Most of them show a deficiency rather than an exuberance of inspiration; they fill entire volumes, without sense or savour; they eke out the commonplaceness of their ideas and the poverty of their style with a multitude of points of interrogation and exclamation, with repeated signatures, with special words coined by themselves, as is the habit of monomaniacs; thus Menke already observed that some mattoids contemporary with himself had invented the words derapti felisan.
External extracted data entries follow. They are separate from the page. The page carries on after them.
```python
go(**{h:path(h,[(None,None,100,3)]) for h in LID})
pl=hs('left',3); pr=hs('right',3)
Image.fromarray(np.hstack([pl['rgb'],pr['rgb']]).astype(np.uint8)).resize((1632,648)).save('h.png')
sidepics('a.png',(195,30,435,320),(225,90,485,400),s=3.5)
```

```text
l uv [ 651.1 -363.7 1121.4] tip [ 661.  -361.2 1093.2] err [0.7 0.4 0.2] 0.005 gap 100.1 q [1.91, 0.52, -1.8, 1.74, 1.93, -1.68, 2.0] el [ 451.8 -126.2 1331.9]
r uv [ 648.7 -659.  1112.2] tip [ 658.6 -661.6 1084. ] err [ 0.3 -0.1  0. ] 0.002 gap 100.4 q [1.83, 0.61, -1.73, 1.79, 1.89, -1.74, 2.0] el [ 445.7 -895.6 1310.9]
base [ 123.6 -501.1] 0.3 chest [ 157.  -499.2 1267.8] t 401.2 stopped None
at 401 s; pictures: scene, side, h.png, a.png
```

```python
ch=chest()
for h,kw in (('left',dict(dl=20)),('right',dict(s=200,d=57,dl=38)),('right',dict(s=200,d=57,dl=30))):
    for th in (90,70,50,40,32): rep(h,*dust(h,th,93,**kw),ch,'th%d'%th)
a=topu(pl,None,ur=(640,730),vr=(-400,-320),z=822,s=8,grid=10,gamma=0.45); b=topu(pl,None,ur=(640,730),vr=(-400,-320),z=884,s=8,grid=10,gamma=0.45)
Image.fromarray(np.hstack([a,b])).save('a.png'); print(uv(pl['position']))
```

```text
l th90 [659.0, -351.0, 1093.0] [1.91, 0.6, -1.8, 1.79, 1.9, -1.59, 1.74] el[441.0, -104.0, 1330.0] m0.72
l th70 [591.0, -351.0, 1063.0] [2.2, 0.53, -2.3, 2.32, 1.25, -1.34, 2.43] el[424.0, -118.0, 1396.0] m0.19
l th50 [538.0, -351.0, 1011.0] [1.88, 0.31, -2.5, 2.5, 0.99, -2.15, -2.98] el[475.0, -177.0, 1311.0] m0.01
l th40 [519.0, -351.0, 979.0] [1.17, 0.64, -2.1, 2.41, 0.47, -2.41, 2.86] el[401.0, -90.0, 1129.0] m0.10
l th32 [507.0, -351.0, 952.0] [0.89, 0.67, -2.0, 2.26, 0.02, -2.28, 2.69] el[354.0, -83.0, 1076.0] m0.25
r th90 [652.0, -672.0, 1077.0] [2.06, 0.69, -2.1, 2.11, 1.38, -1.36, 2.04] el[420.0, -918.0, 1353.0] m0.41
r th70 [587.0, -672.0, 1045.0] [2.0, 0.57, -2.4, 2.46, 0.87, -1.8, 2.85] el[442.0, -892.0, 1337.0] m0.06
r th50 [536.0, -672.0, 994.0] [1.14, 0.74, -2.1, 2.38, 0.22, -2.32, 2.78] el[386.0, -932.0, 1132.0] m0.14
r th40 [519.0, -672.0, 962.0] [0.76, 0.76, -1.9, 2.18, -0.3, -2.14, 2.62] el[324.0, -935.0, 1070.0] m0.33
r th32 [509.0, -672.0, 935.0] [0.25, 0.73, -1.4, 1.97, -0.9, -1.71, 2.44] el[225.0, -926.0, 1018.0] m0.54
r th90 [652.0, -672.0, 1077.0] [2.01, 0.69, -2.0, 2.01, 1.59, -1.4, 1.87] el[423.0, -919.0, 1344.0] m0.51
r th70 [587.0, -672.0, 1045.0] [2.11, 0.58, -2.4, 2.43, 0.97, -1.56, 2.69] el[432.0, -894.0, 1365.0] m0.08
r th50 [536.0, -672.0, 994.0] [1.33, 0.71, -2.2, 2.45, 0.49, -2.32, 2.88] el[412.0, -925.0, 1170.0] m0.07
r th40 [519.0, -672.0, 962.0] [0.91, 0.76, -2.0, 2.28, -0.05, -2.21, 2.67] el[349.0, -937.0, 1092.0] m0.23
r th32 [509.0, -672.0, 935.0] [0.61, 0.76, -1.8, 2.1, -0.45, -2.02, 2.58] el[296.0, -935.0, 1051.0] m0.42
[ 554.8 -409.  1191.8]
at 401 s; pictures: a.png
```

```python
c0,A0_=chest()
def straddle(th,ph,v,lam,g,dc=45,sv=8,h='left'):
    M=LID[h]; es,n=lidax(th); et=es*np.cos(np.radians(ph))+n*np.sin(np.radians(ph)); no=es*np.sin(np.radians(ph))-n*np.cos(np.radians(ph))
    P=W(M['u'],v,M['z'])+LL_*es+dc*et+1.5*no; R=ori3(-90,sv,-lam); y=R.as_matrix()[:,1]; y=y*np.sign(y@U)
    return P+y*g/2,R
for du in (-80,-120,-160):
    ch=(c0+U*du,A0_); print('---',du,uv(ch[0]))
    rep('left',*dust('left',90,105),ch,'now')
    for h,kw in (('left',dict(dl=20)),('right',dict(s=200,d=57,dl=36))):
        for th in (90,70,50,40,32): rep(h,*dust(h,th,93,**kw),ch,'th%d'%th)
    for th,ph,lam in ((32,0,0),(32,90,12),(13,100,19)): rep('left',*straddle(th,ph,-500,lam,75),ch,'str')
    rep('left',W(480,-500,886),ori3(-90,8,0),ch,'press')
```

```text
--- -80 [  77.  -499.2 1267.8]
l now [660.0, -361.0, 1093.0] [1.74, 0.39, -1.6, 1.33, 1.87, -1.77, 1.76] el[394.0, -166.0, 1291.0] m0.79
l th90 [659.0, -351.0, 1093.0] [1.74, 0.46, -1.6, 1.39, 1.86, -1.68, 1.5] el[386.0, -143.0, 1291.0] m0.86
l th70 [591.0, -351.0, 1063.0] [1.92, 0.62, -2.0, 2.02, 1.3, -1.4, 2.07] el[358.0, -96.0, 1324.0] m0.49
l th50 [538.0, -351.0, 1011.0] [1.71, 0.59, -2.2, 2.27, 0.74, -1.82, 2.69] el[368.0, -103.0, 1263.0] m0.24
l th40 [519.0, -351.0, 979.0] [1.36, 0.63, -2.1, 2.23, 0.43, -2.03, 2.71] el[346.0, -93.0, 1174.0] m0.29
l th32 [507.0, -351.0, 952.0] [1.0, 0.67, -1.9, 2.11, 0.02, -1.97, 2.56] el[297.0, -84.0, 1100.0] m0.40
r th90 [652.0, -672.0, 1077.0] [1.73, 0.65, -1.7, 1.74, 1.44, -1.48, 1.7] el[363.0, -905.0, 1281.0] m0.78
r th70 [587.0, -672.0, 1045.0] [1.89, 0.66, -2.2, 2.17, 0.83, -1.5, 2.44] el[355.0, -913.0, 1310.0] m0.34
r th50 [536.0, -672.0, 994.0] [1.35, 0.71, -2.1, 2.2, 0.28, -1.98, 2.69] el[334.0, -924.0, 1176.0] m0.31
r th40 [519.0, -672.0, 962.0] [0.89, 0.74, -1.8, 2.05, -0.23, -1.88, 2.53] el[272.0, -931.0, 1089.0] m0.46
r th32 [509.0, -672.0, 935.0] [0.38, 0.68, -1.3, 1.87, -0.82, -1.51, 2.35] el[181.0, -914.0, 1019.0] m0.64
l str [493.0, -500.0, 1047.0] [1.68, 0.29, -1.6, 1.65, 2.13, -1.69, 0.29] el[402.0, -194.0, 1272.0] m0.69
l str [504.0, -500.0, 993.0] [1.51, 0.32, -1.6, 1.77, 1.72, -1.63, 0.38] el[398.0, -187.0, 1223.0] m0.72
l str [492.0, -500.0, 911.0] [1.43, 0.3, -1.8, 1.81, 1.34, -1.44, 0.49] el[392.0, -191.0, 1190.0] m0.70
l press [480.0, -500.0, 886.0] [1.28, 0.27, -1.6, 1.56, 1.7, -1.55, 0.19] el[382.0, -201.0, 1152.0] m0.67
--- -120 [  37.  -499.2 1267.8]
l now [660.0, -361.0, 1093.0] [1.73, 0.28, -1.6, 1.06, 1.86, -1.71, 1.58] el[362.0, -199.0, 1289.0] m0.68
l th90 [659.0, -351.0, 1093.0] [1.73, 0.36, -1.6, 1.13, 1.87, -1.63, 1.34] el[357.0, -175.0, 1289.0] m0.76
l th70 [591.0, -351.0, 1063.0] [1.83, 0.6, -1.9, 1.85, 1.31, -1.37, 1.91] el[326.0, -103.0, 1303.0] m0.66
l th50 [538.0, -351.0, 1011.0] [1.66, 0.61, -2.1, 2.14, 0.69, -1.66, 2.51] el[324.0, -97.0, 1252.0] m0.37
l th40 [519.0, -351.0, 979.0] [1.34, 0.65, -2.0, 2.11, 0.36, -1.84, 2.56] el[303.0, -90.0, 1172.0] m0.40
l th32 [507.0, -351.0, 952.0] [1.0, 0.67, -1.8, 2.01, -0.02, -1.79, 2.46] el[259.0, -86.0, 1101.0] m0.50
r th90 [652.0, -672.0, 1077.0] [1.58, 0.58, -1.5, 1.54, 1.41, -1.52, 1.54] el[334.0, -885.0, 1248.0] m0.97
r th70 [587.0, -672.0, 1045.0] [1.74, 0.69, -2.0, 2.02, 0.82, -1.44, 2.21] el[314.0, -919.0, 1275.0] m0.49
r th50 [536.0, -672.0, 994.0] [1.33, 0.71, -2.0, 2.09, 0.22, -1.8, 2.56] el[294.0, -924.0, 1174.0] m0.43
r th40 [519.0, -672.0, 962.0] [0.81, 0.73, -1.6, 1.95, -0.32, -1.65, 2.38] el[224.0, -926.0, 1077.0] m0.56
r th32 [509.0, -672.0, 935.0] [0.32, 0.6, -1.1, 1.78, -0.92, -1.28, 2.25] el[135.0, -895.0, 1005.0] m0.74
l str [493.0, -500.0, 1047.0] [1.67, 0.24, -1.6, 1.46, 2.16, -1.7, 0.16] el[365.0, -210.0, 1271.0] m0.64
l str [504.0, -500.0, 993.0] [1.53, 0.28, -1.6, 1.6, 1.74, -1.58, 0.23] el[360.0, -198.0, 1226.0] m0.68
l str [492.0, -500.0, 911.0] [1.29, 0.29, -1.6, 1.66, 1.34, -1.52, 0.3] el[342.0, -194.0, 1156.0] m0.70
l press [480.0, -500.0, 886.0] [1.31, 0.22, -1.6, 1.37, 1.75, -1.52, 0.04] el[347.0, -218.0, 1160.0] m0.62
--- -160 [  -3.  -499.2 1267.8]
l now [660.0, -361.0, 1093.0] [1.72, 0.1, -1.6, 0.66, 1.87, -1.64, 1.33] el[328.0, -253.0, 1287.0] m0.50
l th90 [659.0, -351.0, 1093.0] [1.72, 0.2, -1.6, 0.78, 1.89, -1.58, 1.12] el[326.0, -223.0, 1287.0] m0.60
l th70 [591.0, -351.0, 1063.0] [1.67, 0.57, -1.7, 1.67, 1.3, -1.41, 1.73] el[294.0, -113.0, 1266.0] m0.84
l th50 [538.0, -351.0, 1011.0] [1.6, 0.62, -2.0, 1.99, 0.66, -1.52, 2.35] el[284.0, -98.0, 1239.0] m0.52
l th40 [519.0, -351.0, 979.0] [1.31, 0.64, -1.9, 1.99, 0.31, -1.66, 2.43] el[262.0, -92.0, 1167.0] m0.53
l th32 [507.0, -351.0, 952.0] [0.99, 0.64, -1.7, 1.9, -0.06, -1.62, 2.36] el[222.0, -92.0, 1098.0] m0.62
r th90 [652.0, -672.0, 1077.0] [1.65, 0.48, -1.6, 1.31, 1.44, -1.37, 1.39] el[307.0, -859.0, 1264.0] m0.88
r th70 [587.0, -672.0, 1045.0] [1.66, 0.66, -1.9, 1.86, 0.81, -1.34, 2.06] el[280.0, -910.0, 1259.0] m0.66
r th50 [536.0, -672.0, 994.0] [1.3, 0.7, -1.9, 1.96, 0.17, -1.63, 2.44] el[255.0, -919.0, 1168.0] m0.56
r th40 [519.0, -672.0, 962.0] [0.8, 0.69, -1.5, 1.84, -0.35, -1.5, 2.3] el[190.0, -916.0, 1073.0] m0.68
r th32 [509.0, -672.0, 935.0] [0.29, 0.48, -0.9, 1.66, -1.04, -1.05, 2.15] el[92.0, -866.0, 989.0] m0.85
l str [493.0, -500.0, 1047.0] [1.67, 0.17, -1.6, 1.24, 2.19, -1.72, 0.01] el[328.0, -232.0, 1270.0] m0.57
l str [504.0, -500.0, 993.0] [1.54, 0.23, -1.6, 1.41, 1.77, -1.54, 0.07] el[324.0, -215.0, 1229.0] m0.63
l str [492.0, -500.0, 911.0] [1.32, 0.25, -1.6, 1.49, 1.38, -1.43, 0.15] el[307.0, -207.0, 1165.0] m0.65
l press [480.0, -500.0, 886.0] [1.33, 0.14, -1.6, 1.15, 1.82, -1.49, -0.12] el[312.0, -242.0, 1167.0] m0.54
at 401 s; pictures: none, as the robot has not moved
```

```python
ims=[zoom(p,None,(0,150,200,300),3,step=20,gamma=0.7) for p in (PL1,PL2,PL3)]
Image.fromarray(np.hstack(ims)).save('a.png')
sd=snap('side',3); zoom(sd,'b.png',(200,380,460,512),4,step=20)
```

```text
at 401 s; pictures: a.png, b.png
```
Berbiguier created the word farfiderism. A monomaniac, Le Bardier, wrote a work entitled Dominatmosfheri intended to show farmers how to obtain double harvests, and sailors to avoid storms. He entitled himself Dominatmosfherifateur.[343] Cianchettini invented the travaso of the idea; Pari invented cafungaia, and morbozoo, and we owe to Wahltuch, alitrologia and anthropomognotologia, and to G—— lepidermocrinia and glossostomopatica.

We often find an eccentric handwriting, with vertical lines cut by horizontal ones and transverse furrows, even with unusually-formed letters, as in Cianchettini.

They frequently introduce drawings into their sentences, as if to heighten their force, thus returning (as we have already seen to be the case with megalomaniacs) to the ideographic writing of the ancients, in which the figure served as a determining symbol.